The Cincinnati study was “fascinating,” with a “cool research design” that took clever advantage of a unique set of demographics and candidate affiliations in the Ohio election, Mr. Binder said. Mr. Niven “didn’t do anything wrong, he didn’t lie,” Mr. Binder said. But, he added: “If he was sending the mailings, he definitely would need an IRB.”
Mr. Niven said the mailings sent to the Ohio voters came from “the Ohio Blue PAC.” He told The Chronicle he was willing to identify that entity and provide a sample of the postcards it sent, though he hadn’t done so after several days of reminders. His 24-page report to the San Francisco conference did not note that any outside partner was involved.
The question of third-party involvement is critical, Mr. Desposato said. It makes the difference between normal political actors with a “legitimate interest” in affecting a political outcome and a researcher intervening in politics solely for the purpose of studying it, he said.
For now, researchers such as Mr. Niven are caught in a bit of a dilemma. His intervention was so small it didn’t appear to have affected the outcome for either Ms. McNeil Danish or Mr. Mingo. But as a result, Mr. Krosnick said, it’s difficult for him to make broad claims about the wider applicability of his findings. A larger intervention, however, would have raised the risk of actually affecting the election’s outcome.
Mr. Linke said he would have liked the Cincinnati review board to have helped Mr.

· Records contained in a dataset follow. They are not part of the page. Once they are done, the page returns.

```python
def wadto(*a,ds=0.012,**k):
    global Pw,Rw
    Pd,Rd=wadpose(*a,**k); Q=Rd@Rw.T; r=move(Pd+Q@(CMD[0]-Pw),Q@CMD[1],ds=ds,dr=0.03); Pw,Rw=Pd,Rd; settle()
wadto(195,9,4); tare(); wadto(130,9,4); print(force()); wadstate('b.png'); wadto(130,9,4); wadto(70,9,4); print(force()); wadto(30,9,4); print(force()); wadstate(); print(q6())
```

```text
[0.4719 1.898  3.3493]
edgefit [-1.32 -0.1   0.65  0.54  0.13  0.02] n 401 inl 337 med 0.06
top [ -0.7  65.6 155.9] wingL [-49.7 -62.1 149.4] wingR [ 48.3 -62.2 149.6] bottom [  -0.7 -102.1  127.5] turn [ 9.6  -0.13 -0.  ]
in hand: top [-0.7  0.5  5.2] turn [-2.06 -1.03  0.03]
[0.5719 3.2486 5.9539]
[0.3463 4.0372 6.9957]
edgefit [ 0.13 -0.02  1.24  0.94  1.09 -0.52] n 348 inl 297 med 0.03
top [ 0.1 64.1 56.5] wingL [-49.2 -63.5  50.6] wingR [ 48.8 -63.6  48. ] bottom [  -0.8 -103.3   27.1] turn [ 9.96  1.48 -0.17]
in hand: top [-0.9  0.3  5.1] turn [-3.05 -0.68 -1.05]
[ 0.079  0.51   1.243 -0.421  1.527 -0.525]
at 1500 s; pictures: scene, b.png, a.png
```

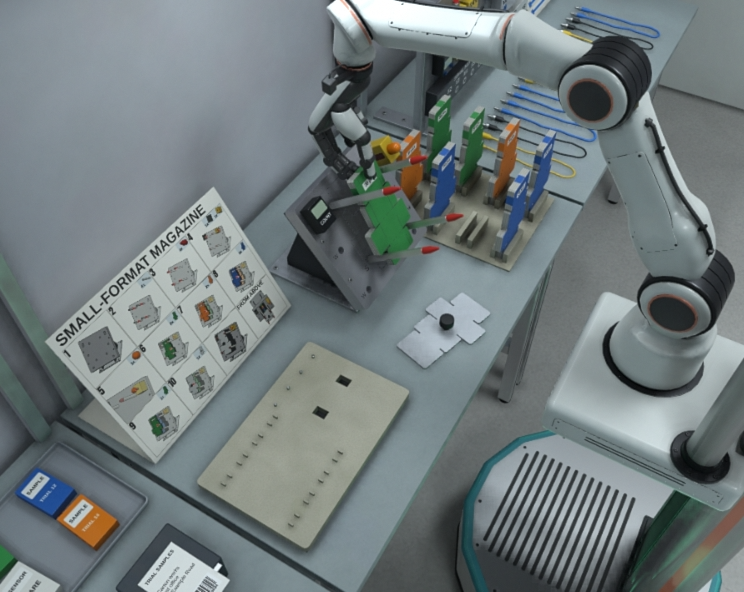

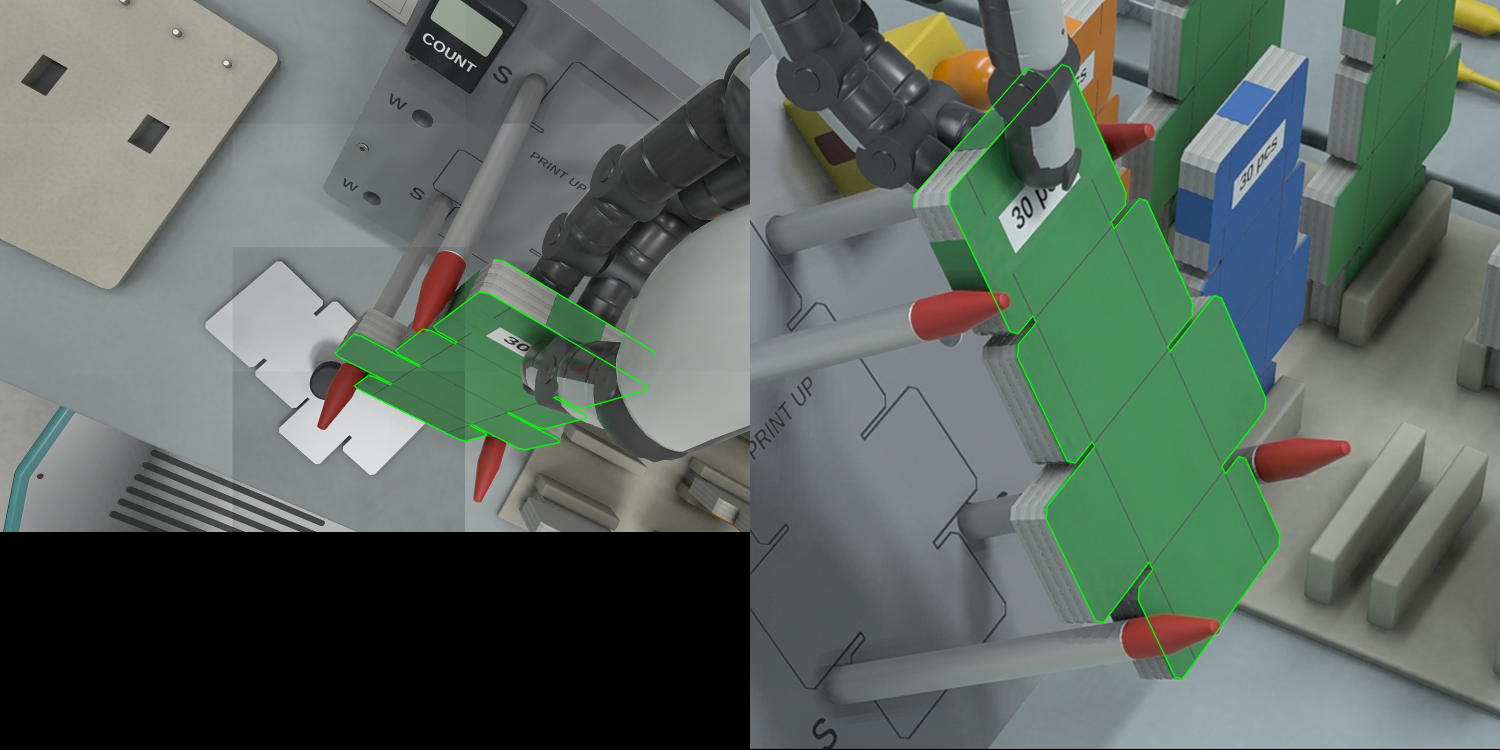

Niven with that determination. In the future, however the federal government finalizes its proposed changes in the Common Rule, he said, social scientists need somebody — on a review board, in their department, or elsewhere — to provide them with outside ethical analysis.
Representatives of the nation’s institutional review boards, due to gather in November for the annual meeting of the Public Responsibility in Medicine and Research group, are keenly aware of the need to act, Mr. Linke said. Ethical norms for social scientists after the Common Rule revision should be a “hot topic of conversation then,” he said.
Paul Basken covers university research and its intersection with government policy. He can be found on Twitter @pbasken, or reached by email at paul.basken@chronicle.com.
Correction (9/14/2015, 1:57 p.m.): This article originally misstated the professorial rank of Costas Panagopoulos, a political scientist at Fordham University. He is a full professor, not an assistant professor. The article has been updated to reflect this correction.